Epidemic and 40-year-high inflation stalk HK migrants in UK
The website of the Trinity Church in Sutton, southwest London, is written in English and traditional Chinese – 歡迎香港人, Welcome Hong Kong people. “The middle of a pandemic is not an easy time to arrive in a new country and we want to support you as you settle here,” it reads.
This is the work of Methodist minister Kan Yu, who emigrated from Hong Kong to Britain 20 years ago and has set up the Sutton Hongkongers Fellowship with more than 250 members. “We offer immigrants a way to share their language, culture and emotions,” she said.
The Trinity Church is one of 650 churches in the UK which have united to support the new arrivals. Its website offers help with education, finding a job, housing, visas and obtaining domestic help.
Hong Kong is experiencing its largest emigration since before 1997 and its biggest in history to the United Kingdom, which allows holders of BNO passports to emigrate, without the stringent conditions most countries use to select immigrants.
According to British government statistics, since it launched the scheme, about 123,400 Hong Kong people have applied for an entry visa and 113,742 received approval.
Of the arrivals so far, most are between 35 and 54 years old, 72 per cent are married and 60 per cent have one or more children. Almost 70 per cent have a degree, a study found.
In Britain, everything is different – weather, cuisine, lifestyle, social customs and lack of cheap domestic help. Covid-19 still infects the population. In May, UK inflation hit a 40-year-high of 9.1 per cent year-on-year.
Such has been the rush to leave that many have found the move difficult, struggling to find jobs, bank mortgages and the schools they want for their children.
To minimise British tax liability, most migrants sold their apartment in Hong Kong and brought all their savings.
Angie Chan and her husband bought a house in Reading, west of London, after selling their HK apartment for more than HK$4 million. This enabled them to buy a three-bedroom home with a garden. Angie’s husband has kept his job in IT by working remotely, but has taken a pay cut of 50 per cent. Angie, 42, is learning to drive.
“It is not easy learning new skills when you are middle aged,” she said. “Everything is worth it because we have our freedom here.”
In March 2021, Anne Leung moved with her husband, three children and two large dogs and rented a house in southwest England. Her husband works as a project manager for a NGO. Because they had friends in Hong Kong in jail, they decided to leave. But they could not obtain a mortgage from a bank, because they had been living in UK for less than a year.
Like the Leungs, new arrivals find it difficult to get a mortgage, because British banks want to know the source of funds for the down payment to ensure that it is “clean”.
Raymond Chong, chief executive of StarPro Agency, a mortgage referral brokerage firm, said that it was common to take 12 months to obtain a mortage because of all the paperwork demanded by the banks. The quickest way is to pay entirely in cash – in this case, the buyer only needs to convince the lawyer that the money was “clean”.
Education is a major factor driving parents to leave. They do not want their children to receive the “patriotic education” to be given here, with controls on what can be written, said and discussed.

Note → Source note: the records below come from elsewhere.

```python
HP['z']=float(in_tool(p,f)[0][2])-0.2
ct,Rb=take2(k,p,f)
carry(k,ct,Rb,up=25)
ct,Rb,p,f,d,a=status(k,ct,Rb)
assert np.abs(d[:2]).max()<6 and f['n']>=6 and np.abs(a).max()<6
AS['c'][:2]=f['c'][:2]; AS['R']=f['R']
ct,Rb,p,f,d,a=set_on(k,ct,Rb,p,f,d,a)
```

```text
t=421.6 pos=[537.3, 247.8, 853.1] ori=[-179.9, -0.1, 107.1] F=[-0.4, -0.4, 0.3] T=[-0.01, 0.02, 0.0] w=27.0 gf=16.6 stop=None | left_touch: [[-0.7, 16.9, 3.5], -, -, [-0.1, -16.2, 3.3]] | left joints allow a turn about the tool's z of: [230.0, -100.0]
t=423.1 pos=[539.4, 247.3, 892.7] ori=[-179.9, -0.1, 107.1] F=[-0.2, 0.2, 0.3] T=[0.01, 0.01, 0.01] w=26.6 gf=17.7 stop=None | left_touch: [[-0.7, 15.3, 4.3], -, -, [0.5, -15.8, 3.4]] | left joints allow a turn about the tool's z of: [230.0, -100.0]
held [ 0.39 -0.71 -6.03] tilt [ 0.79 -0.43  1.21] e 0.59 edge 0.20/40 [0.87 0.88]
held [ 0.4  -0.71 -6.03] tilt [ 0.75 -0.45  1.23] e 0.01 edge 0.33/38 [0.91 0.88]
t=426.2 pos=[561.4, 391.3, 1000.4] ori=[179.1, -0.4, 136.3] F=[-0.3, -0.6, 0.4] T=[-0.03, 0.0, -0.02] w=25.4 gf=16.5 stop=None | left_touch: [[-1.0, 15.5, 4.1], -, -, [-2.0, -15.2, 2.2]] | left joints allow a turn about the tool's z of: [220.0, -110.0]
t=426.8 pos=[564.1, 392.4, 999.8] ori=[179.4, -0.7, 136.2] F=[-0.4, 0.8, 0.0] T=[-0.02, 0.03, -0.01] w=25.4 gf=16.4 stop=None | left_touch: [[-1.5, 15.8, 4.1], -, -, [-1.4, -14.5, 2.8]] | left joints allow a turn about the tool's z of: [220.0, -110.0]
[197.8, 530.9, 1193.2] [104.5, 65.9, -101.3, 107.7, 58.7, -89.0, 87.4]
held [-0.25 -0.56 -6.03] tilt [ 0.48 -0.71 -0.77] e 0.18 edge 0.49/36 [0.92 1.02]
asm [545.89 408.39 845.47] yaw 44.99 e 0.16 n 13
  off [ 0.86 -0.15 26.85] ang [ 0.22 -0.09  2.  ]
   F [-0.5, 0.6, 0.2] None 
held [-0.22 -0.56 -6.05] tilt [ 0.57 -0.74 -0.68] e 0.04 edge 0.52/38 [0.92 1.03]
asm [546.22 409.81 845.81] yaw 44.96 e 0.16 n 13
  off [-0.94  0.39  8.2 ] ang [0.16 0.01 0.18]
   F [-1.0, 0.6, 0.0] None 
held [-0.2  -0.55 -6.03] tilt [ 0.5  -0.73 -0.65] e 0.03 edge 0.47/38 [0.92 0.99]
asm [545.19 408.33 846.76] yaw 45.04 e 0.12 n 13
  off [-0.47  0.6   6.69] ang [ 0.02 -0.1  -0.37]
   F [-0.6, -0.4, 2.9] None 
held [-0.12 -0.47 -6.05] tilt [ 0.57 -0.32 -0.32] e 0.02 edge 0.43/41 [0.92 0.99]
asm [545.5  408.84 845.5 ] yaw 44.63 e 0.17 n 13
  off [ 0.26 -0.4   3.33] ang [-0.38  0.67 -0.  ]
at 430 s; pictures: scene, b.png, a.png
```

But this is no simple matter either. Only the wealthy can afford a private school in Britain. For the majority of migrants, that means a state school, whose quality varies widely. To be eligible for a good one, you must live within its catchment area -- its houses are more expensive as a result.
Like British people, Hong Kong migrants do intense research on the location of the best schools and their neighbourhoods. A British government report this month said that more than 8,500 Hong Kong students had applied for British school places since last September.
One of the most popular is Solihull, a wealthy suburb of Birmingham. A spokeswoman for the city council said that it had received more than 800 applications from Hong Kong children. “This has put unusual pressure on the number of places available. Pupils may not be able to obtain a place at their nearest or most preferred school,” she said.
David Wong is a Chinese medical doctor in Kowloon. “My choice of speciality meant that I cannot easily emigrate. I used to play tennis regularly but no longer. All my partners have emigrated. Some are successful and some are not.
“The key is research and preparation. Some spent months on finding out where to live, work and find a school for their children. They are prospering. Others left in a burst of emotion, anger against the police and the government, but without preparation. They are struggling,” he said.
The exodus is likely to continue. The UK government expects more than 300,000 Hongkongers in the first five years of the programme. Kan Yu and her fellow pastors have much work ahead of them.